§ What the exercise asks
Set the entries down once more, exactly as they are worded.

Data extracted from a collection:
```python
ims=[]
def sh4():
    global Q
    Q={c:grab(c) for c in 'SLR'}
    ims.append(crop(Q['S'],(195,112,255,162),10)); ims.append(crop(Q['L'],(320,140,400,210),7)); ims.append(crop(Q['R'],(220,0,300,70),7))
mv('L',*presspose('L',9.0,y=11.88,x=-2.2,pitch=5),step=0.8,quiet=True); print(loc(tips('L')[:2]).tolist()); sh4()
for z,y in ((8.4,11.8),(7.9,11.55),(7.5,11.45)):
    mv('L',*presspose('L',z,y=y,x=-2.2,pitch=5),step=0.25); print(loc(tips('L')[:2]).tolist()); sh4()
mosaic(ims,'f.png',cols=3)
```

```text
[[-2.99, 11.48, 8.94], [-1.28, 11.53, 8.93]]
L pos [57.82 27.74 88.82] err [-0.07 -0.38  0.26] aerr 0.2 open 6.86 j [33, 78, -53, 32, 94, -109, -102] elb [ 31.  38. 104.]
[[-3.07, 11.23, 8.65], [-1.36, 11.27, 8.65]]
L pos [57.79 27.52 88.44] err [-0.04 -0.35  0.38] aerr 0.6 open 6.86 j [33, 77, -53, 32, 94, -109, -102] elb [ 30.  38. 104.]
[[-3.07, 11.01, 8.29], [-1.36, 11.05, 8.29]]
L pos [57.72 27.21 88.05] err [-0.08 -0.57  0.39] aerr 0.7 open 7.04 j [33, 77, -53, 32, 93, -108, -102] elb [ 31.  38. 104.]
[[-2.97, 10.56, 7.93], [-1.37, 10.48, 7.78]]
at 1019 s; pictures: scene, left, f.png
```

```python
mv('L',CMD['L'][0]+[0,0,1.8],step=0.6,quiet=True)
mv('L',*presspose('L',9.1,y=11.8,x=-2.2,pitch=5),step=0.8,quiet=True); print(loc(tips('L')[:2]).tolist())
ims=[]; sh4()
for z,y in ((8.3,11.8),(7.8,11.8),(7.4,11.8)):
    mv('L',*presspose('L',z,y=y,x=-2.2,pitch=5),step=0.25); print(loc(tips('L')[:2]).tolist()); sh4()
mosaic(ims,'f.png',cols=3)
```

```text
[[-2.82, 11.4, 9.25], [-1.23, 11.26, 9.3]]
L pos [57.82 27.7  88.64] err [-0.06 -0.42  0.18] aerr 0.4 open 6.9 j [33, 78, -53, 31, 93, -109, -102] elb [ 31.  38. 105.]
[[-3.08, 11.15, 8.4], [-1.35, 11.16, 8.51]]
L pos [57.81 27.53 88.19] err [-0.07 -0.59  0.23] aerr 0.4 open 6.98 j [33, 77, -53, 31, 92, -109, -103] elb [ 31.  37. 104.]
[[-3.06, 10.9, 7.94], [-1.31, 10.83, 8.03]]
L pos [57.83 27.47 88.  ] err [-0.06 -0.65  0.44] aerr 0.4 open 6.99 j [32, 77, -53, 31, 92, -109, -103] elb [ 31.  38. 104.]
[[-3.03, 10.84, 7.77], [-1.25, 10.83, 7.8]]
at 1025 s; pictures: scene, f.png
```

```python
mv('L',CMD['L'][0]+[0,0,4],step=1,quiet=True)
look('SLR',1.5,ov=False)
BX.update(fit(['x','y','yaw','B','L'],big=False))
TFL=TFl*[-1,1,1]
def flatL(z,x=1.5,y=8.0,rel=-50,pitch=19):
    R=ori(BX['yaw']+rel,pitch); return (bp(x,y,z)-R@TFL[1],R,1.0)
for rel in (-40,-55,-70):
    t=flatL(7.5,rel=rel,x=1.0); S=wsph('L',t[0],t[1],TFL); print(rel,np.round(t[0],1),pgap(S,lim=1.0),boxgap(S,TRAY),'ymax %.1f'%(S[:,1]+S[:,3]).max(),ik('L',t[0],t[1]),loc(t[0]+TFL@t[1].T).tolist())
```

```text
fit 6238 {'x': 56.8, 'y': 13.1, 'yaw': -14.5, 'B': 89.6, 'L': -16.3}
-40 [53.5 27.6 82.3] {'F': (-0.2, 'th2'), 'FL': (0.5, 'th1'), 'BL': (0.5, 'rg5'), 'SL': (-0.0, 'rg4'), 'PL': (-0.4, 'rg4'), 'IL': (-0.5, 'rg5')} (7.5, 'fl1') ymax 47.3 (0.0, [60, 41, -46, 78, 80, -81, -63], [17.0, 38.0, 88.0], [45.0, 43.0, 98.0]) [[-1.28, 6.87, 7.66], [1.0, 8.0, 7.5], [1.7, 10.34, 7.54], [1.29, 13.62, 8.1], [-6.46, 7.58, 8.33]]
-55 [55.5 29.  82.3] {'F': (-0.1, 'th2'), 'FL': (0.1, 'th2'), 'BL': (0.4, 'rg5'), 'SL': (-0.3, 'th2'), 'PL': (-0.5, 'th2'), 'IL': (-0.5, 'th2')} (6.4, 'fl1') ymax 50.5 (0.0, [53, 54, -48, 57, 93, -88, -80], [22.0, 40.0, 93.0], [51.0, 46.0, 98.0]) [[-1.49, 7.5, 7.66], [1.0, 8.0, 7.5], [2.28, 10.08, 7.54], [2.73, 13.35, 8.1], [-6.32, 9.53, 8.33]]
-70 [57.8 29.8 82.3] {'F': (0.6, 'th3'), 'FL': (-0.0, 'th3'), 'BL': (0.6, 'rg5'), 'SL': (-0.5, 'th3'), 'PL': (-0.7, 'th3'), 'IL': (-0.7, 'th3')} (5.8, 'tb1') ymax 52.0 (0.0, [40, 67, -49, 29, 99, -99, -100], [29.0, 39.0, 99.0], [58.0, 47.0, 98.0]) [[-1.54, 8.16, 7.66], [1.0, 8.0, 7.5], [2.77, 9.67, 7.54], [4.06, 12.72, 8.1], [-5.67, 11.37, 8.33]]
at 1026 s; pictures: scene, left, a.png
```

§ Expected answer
```python
ims=[]
def sh4():
    global Q
    Q={c:grab(c) for c in 'SLR'}
    ims.append(crop(Q['S'],(195,112,255,162),10)); ims.append(crop(Q['L'],(320,140,400,210),7)); ims.append(crop(Q['R'],(220,0,300,70),7))
mv('L',*presspose('L',9.0,y=11.88,x=-2.2,pitch=5),step=0.8,quiet=True); print(loc(tips('L')[:2]).tolist()); sh4()
for z,y in ((8.4,11.8),(7.9,11.55),(7.5,11.45)):
    mv('L',*presspose('L',z,y=y,x=-2.2,pitch=5),step=0.25); print(loc(tips('L')[:2]).tolist()); sh4()
mosaic(ims,'f.png',cols=3)
```

```text
[[-2.99, 11.48, 8.94], [-1.28, 11.53, 8.93]]
L pos [57.82 27.74 88.82] err [-0.07 -0.38  0.26] aerr 0.2 open 6.86 j [33, 78, -53, 32, 94, -109, -102] elb [ 31.  38. 104.]
[[-3.07, 11.23, 8.65], [-1.36, 11.27, 8.65]]
L pos [57.79 27.52 88.44] err [-0.04 -0.35  0.38] aerr 0.6 open 6.86 j [33, 77, -53, 32, 94, -109, -102] elb [ 30.  38. 104.]
[[-3.07, 11.01, 8.29], [-1.36, 11.05, 8.29]]
L pos [57.72 27.21 88.05] err [-0.08 -0.57  0.39] aerr 0.7 open 7.04 j [33, 77, -53, 32, 93, -108, -102] elb [ 31.  38. 104.]
[[-2.97, 10.56, 7.93], [-1.37, 10.48, 7.78]]
at 1019 s; pictures: scene, left, f.png
```

```python
mv('L',CMD['L'][0]+[0,0,1.8],step=0.6,quiet=True)
mv('L',*presspose('L',9.1,y=11.8,x=-2.2,pitch=5),step=0.8,quiet=True); print(loc(tips('L')[:2]).tolist())
ims=[]; sh4()
for z,y in ((8.3,11.8),(7.8,11.8),(7.4,11.8)):
    mv('L',*presspose('L',z,y=y,x=-2.2,pitch=5),step=0.25); print(loc(tips('L')[:2]).tolist()); sh4()
mosaic(ims,'f.png',cols=3)
```

```text
[[-2.82, 11.4, 9.25], [-1.23, 11.26, 9.3]]
L pos [57.82 27.7  88.64] err [-0.06 -0.42  0.18] aerr 0.4 open 6.9 j [33, 78, -53, 31, 93, -109, -102] elb [ 31.  38. 105.]
[[-3.08, 11.15, 8.4], [-1.35, 11.16, 8.51]]
L pos [57.81 27.53 88.19] err [-0.07 -0.59  0.23] aerr 0.4 open 6.98 j [33, 77, -53, 31, 92, -109, -103] elb [ 31.  37. 104.]
[[-3.06, 10.9, 7.94], [-1.31, 10.83, 8.03]]
L pos [57.83 27.47 88.  ] err [-0.06 -0.65  0.44] aerr 0.4 open 6.99 j [32, 77, -53, 31, 92, -109, -103] elb [ 31.  38. 104.]
[[-3.03, 10.84, 7.77], [-1.25, 10.83, 7.8]]
at 1025 s; pictures: scene, f.png
```

```python
mv('L',CMD['L'][0]+[0,0,4],step=1,quiet=True)
look('SLR',1.5,ov=False)
BX.update(fit(['x','y','yaw','B','L'],big=False))
TFL=TFl*[-1,1,1]
def flatL(z,x=1.5,y=8.0,rel=-50,pitch=19):
    R=ori(BX['yaw']+rel,pitch); return (bp(x,y,z)-R@TFL[1],R,1.0)
for rel in (-40,-55,-70):
    t=flatL(7.5,rel=rel,x=1.0); S=wsph('L',t[0],t[1],TFL); print(rel,np.round(t[0],1),pgap(S,lim=1.0),boxgap(S,TRAY),'ymax %.1f'%(S[:,1]+S[:,3]).max(),ik('L',t[0],t[1]),loc(t[0]+TFL@t[1].T).tolist())
```

```text
fit 6238 {'x': 56.8, 'y': 13.1, 'yaw': -14.5, 'B': 89.6, 'L': -16.3}
-40 [53.5 27.6 82.3] {'F': (-0.2, 'th2'), 'FL': (0.5, 'th1'), 'BL': (0.5, 'rg5'), 'SL': (-0.0, 'rg4'), 'PL': (-0.4, 'rg4'), 'IL': (-0.5, 'rg5')} (7.5, 'fl1') ymax 47.3 (0.0, [60, 41, -46, 78, 80, -81, -63], [17.0, 38.0, 88.0], [45.0, 43.0, 98.0]) [[-1.28, 6.87, 7.66], [1.0, 8.0, 7.5], [1.7, 10.34, 7.54], [1.29, 13.62, 8.1], [-6.46, 7.58, 8.33]]
-55 [55.5 29.  82.3] {'F': (-0.1, 'th2'), 'FL': (0.1, 'th2'), 'BL': (0.4, 'rg5'), 'SL': (-0.3, 'th2'), 'PL': (-0.5, 'th2'), 'IL': (-0.5, 'th2')} (6.4, 'fl1') ymax 50.5 (0.0, [53, 54, -48, 57, 93, -88, -80], [22.0, 40.0, 93.0], [51.0, 46.0, 98.0]) [[-1.49, 7.5, 7.66], [1.0, 8.0, 7.5], [2.28, 10.08, 7.54], [2.73, 13.35, 8.1], [-6.32, 9.53, 8.33]]
-70 [57.8 29.8 82.3] {'F': (0.6, 'th3'), 'FL': (-0.0, 'th3'), 'BL': (0.6, 'rg5'), 'SL': (-0.5, 'th3'), 'PL': (-0.7, 'th3'), 'IL': (-0.7, 'th3')} (5.8, 'tb1') ymax 52.0 (0.0, [40, 67, -49, 29, 99, -99, -100], [29.0, 39.0, 99.0], [58.0, 47.0, 98.0]) [[-1.54, 8.16, 7.66], [1.0, 8.0, 7.5], [2.77, 9.67, 7.54], [4.06, 12.72, 8.1], [-5.67, 11.37, 8.33]]
at 1026 s; pictures: scene, left, a.png
```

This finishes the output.